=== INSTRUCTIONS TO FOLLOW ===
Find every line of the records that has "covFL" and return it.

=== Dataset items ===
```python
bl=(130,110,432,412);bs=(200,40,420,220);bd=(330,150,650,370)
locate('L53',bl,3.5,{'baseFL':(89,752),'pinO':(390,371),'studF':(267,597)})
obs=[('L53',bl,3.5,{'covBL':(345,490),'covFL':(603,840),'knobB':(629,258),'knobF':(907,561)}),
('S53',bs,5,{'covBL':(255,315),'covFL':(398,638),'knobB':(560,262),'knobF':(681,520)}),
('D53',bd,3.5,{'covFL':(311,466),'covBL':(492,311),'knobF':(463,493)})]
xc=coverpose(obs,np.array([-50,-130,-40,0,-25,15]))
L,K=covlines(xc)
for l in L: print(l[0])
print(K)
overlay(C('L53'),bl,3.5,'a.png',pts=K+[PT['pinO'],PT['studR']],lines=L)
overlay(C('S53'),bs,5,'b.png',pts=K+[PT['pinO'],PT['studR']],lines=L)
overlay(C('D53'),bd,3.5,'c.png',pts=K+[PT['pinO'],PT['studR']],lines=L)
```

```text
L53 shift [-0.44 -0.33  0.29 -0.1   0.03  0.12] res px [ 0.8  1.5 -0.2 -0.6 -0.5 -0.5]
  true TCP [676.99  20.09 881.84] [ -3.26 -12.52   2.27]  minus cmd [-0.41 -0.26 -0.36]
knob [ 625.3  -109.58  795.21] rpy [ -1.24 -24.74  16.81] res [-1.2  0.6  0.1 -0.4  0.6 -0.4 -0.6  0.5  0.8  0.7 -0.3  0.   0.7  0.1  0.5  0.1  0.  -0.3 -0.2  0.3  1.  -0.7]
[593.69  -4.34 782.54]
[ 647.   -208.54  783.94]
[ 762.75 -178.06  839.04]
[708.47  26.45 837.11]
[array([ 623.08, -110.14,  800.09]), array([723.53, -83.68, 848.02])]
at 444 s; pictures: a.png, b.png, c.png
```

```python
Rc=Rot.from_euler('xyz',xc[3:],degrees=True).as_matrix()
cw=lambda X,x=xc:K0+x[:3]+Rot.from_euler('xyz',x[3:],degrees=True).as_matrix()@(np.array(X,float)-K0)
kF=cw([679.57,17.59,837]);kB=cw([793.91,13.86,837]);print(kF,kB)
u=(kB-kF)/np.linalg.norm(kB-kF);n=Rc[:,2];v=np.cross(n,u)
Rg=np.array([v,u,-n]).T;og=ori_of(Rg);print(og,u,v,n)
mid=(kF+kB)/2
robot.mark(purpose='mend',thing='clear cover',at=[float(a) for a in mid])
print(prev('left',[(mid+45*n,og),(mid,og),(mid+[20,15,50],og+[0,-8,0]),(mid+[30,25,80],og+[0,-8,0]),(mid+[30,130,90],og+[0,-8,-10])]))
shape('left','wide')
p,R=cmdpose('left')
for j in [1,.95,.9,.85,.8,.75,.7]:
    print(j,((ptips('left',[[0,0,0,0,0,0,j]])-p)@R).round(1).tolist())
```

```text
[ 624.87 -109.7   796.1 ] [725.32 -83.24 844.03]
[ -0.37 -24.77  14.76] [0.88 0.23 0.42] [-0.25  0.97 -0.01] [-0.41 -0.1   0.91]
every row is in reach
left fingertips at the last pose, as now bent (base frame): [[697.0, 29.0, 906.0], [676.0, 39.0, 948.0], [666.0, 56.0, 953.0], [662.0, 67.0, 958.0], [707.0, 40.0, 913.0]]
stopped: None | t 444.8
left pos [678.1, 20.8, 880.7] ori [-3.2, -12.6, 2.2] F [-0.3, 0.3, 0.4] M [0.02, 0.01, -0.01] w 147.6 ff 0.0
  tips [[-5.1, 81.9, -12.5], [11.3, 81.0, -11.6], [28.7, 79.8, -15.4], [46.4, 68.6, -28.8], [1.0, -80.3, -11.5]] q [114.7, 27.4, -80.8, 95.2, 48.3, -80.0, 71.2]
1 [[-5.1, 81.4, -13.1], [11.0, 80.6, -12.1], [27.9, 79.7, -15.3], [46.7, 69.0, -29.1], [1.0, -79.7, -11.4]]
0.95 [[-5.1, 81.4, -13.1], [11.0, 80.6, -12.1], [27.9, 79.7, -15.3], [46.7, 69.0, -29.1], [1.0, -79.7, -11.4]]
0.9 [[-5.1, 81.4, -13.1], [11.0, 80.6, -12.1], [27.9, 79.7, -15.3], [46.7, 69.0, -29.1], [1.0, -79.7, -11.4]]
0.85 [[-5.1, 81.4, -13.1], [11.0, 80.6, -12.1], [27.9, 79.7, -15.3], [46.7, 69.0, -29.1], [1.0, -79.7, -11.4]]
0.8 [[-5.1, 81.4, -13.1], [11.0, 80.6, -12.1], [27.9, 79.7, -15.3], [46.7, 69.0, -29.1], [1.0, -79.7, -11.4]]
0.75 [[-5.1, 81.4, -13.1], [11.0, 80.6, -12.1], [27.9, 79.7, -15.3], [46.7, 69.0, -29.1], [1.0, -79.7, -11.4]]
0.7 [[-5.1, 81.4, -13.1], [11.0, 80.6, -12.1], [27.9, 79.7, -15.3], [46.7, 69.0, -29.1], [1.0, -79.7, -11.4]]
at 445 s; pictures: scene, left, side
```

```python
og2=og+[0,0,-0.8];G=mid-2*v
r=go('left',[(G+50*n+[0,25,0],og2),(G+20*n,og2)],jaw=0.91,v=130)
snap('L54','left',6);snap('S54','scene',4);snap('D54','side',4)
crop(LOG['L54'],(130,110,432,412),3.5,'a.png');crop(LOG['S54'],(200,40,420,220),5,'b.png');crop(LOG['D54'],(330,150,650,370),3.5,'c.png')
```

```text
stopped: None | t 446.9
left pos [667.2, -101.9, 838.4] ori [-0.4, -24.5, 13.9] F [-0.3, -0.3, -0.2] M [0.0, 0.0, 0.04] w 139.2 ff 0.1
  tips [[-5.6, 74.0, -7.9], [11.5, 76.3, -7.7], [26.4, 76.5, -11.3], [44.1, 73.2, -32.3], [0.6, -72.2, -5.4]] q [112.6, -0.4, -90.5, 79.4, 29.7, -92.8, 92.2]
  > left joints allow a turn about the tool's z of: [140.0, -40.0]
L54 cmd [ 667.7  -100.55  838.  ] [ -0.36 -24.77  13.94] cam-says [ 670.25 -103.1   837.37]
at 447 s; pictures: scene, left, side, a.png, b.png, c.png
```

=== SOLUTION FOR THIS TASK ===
obs=[('L53',bl,3.5,{'covBL':(345,490),'covFL':(603,840),'knobB':(629,258),'knobF':(907,561)}),
('S53',bs,5,{'covBL':(255,315),'covFL':(398,638),'knobB':(560,262),'knobF':(681,520)}),
('D53',bd,3.5,{'covFL':(311,466),'covBL':(492,311),'knobF':(463,493)})]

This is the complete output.